Jon and I both ran into mosquitoes who introduced us to the first variety. And it was awful. I went down first, with a serious fever and these body aches that made all of your joints hurt horribly. Especially your eyes. Now, you may not have known your eyes were joints, and I don't know if they technically qualify, but they do move and every movement you made with them during the dengue caused you to want to cry. So no quick looks to the left or right. I mean even the little movement it takes to read a page of a novel could move me to tears. So a person in the throes of Dengue can't do much but lay still and stare straight ahead. Under a mosquito net- because you get paranoid as well and I got real nervous everytime I heard the dreaded buzzing. Once Jon joined me in fever hell, things got interesting. We were both kind of halluncinating (how do you kind of hallucinate? I'm not sure, but to this day I am hoping that those cockroaches I saw in our kitchen during one fever-y night were a hallucination, not the real thing. I mean, I know that we had a cockroach problem in that house, but I mean, that night there were millions) and generally not doing more than sitting and staring in front of us. Luckily a friend took pity and would stop by daily to cook us a little something and do some dishes. Until he was hit by dengue as well.
After a couple weeks, I started to feel better and one day I went back to work. Only, after being there for a couple hours I broke out in this horrid rash on my hands and feet. At first I tried to grin and bear it, but soon it was driving me nuts. I mentioned it to a co-worker and she said, "Ahhhh, stage two of the dengue." Stage two? She suggested I head right home and said to take showers whenever the water was running, otherwise to keep buckets of water around and soak my hands and feet in those whenever possible. So I did. Shower a lot. I was showering through about day three of manic itchiness while Jon was still laying listlessly and staring ahead, trying not to move his eyes when I spotted a gigantic spider. Gigantic. Right above me on the ceiling of the shower. I mean, we had seen some spiders during our stay, but this thing was nuts. Or, I was still halucinating. But sure enough, after I screamed and Jon ran in (looking straight ahead) he saw it too! So it was real. Jon went for a broom and started swiping at it, but to our horror we found out it could jump. Far. And towards me in the shower. It was an awful 2-5 minutes after that as we screamed and batted at the spider, me naked and itching, Jon trying not to move his eyes, and the spider making heruclean jumps around our apartment. I don't really remember how it ended, but I think we were not victorious. I think it crawled into some dark corner and caused us more paranoia until we moved out of that place.

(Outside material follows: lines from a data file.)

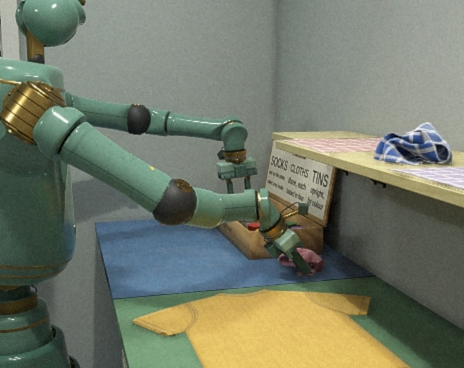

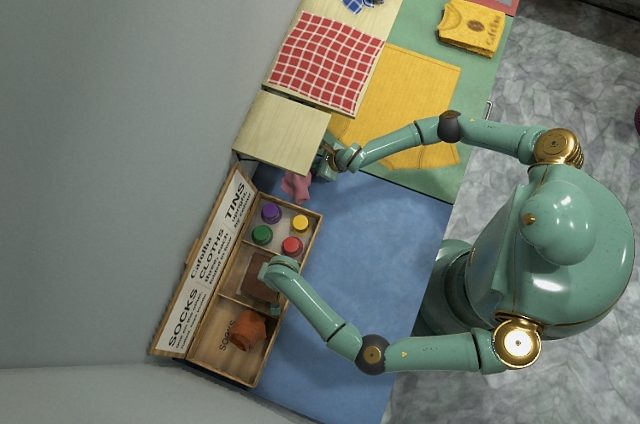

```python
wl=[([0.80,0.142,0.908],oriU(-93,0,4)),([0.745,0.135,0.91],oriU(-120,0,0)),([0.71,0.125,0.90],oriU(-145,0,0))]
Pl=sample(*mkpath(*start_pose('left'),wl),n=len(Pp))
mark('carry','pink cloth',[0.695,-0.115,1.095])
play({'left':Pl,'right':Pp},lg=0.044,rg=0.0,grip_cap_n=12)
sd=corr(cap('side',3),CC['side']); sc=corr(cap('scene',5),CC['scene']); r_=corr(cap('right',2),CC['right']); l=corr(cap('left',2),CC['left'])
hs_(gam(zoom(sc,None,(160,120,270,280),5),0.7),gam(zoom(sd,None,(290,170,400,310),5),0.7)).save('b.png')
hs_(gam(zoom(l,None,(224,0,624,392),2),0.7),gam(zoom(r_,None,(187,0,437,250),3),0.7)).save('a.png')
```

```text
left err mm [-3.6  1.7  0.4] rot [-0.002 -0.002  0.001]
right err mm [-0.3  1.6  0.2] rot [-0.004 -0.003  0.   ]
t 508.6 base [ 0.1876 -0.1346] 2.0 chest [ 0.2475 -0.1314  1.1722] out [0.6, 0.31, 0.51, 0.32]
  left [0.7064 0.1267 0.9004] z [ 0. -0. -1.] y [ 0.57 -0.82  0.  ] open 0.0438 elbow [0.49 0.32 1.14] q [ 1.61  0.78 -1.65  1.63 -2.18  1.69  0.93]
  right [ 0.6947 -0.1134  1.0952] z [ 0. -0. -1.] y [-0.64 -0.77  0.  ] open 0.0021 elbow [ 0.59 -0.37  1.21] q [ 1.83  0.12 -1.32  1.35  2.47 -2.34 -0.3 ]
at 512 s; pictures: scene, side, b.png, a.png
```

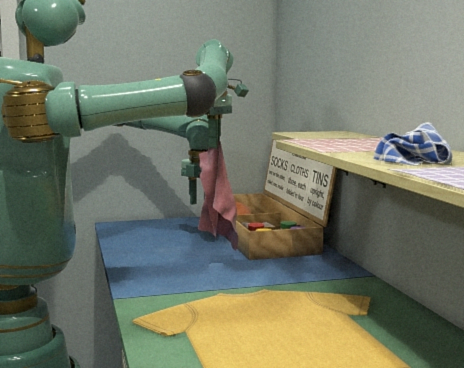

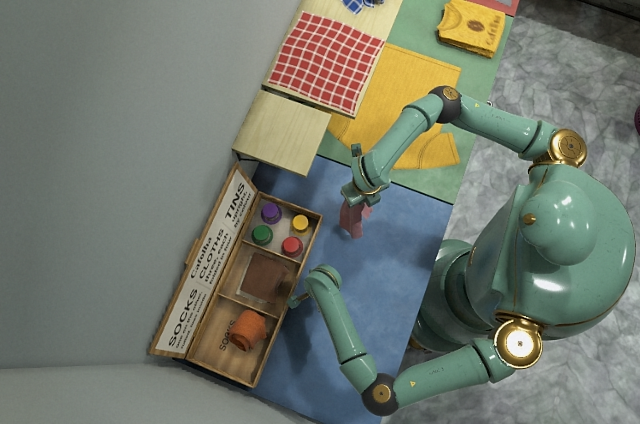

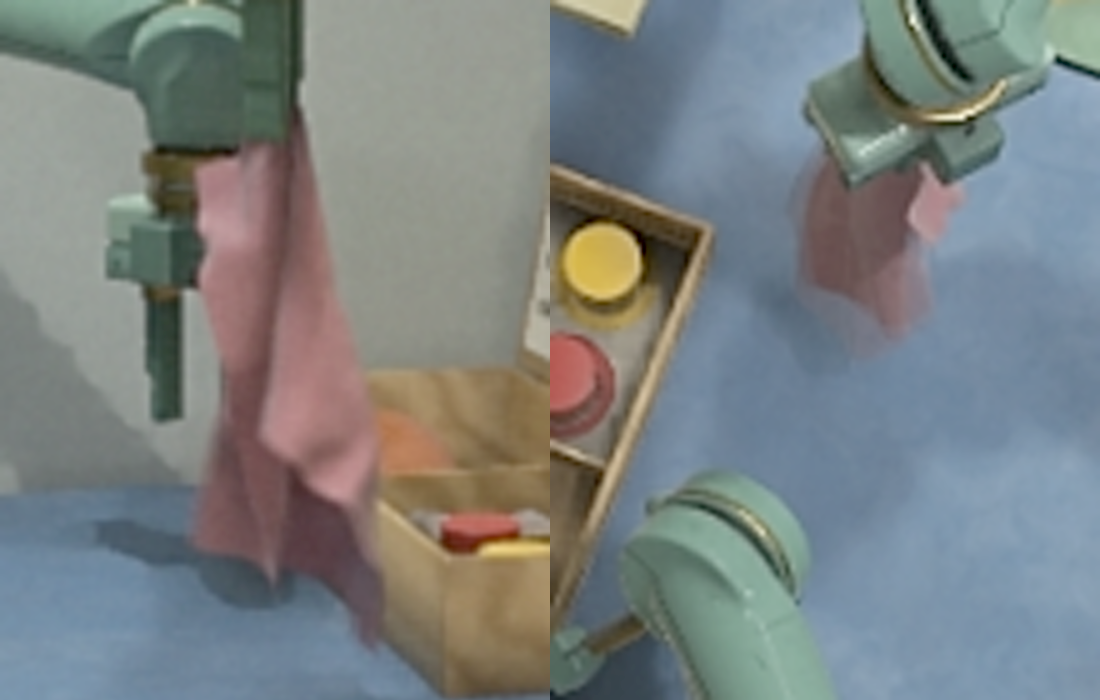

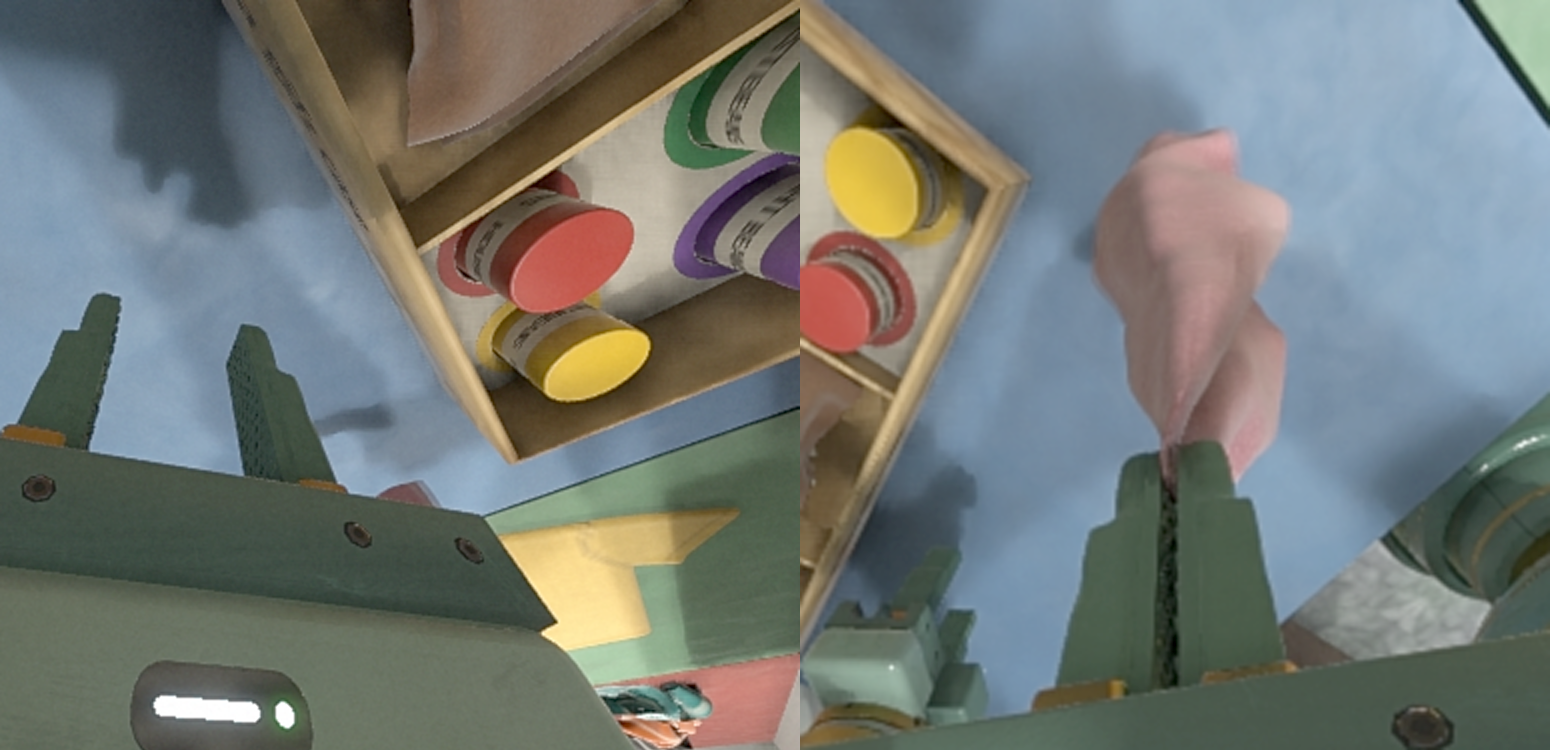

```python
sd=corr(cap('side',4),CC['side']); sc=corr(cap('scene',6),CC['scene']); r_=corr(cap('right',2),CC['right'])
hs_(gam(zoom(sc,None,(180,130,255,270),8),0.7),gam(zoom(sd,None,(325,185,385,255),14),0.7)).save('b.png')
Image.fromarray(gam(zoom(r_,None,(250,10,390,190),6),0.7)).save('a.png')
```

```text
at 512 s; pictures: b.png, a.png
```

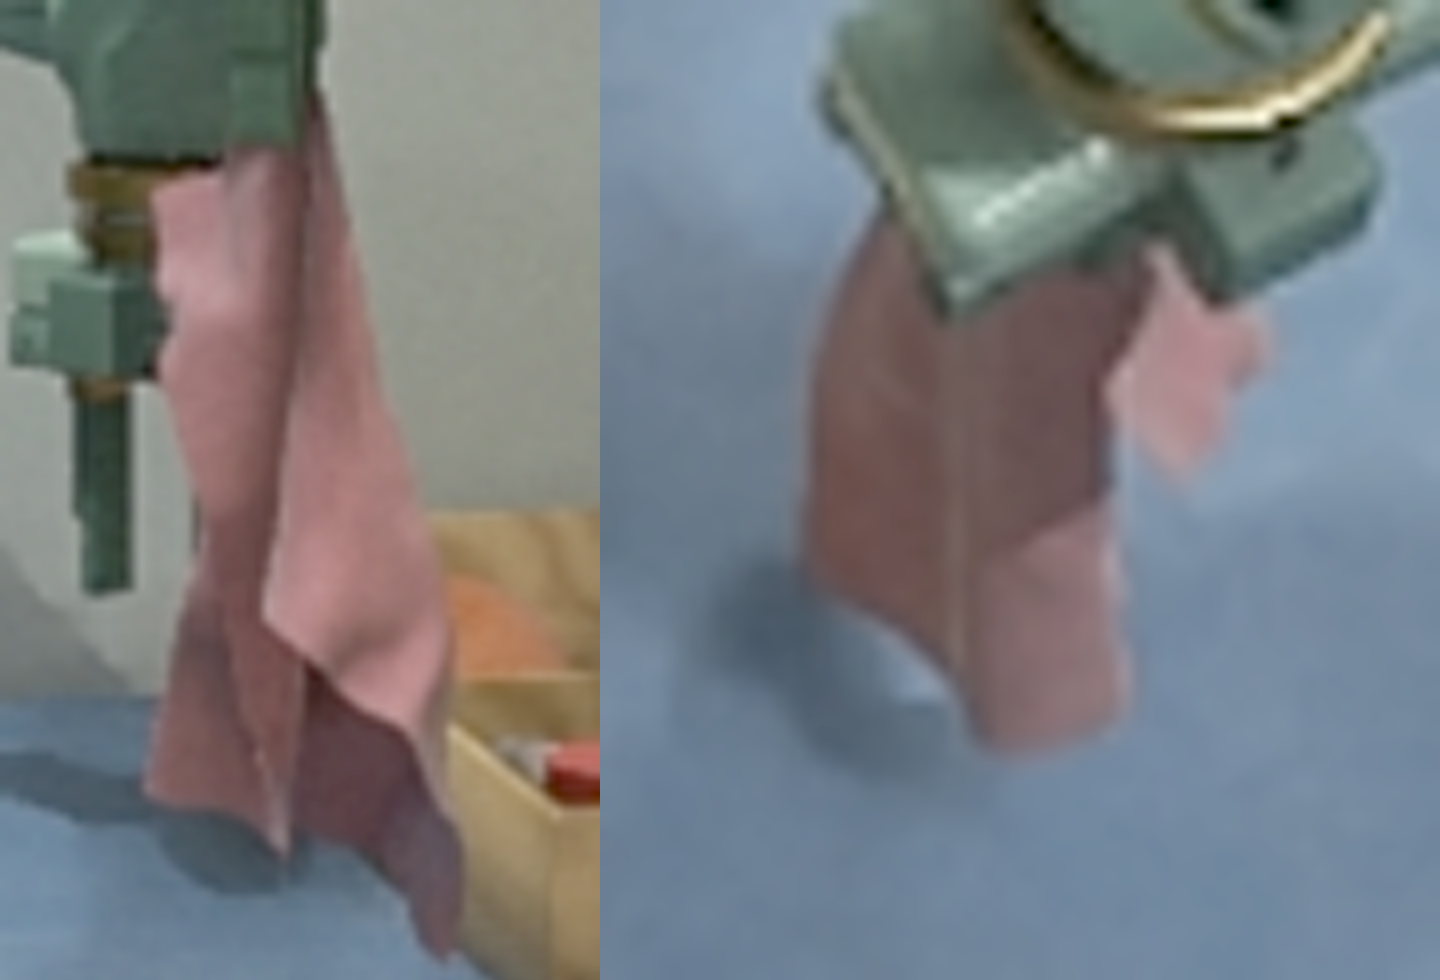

It was soon after that when my itching started to diminish and Jon's began. The dengue was sweeping through the Peace Corps volunteers by this time and I found that no one had any pity for your rash stories until they hit that stage. Whenever anyone entered stage two, word would spread. Richard's got the rash....Beth started itching last night....Joyce can't stop scratching... calls would come in from around the island at all hours of the day or night. Because once they had it, they wanted sympathy and remedies and promises that it would end. And it did. But it is not forgotten.
I think our tale roused Ildar out of his stupor for a little while- we even got a few chuckles as he imagined us cowering and swatting at the giant jumping spider. And the next morning he woke up feeling just a little better, and you know what? He was amazed at how much just a little better can feel.